How do you find the domain and range of #f(x) = x^2/(1 + x^2)#?

1 Answer
Aug 20, 2017

Domain: all real numbers
Range: all numbers y such that #0 <= y < 1#

Explanation:

The domain of a function is the set of all values x such that the function is well defined.

That means that any value of x that would cause you to divide by zero is excluded.

There is NO such value of x for this function. X can be any value, positive or negative, because there's no real value of X that, when squared, equals -1. (which would cause a divide by zero).

So the domain of this function is all real numbers X.

The range of a function is the set of all values that can be produced by the function.

We can see that the function has a minimum value of 0 when x = 0.

To determine the upper bound of the range of this function requires a concept that is a little beyond algebra (but only by just a little bit): a limit.

So, we want to know what the limit is, as x goes to infinity, of F(X).

If you take calculus you'll get into this in more detail.

For now, note that, for bigger and bigger values of x, F(x) gets closer and closer to one.

#F(100) = 10000/10001# is very close to one. Bigger values of x give a value of F(x) that is even closer to one.

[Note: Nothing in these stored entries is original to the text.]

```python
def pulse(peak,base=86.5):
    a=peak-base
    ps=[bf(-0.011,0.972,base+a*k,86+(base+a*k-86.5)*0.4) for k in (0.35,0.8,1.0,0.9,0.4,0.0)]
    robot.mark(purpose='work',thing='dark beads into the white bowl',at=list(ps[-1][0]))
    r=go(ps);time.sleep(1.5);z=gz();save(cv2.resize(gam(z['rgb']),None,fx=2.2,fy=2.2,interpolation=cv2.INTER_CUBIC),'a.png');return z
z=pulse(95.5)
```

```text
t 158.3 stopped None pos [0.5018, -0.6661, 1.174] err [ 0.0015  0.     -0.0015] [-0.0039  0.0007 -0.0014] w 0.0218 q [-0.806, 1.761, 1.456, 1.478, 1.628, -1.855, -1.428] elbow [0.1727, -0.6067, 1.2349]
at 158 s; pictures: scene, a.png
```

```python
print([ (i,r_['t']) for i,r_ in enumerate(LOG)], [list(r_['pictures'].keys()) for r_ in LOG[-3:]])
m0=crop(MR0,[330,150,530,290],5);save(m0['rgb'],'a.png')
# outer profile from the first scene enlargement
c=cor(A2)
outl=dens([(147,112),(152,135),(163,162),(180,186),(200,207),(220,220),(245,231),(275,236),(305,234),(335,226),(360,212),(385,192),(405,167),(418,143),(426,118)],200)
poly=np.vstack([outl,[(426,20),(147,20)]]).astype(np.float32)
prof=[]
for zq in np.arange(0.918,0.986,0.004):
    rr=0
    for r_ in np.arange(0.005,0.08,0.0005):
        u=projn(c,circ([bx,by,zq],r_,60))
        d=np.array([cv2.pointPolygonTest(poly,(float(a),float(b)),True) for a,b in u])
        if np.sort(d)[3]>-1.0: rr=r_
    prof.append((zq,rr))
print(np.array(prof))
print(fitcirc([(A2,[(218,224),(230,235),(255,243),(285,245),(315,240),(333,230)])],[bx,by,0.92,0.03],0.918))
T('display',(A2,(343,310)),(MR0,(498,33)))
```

You can get as close as you want to a value of F(x) = 1 by just using a big enough value of X.
(Though you can never quite get EXACTLY F(x) = 1).

As I say, if you take Calculus, you'll get this all laid out in much greater detail.

#same thing on the other side: F(-100) = F(100) and is close to one.

So, the range of the function is all values y in the interval:

#0 <= y < 1#

Note the #<=# and the #<#. F(x) exactly equals 0 when x = 0, but is always less than one for any other value of x.

Here's the graph of the function, as a "sanity check".

graph{x^2/(1 + x^2) [-10, 10, -5, 5]}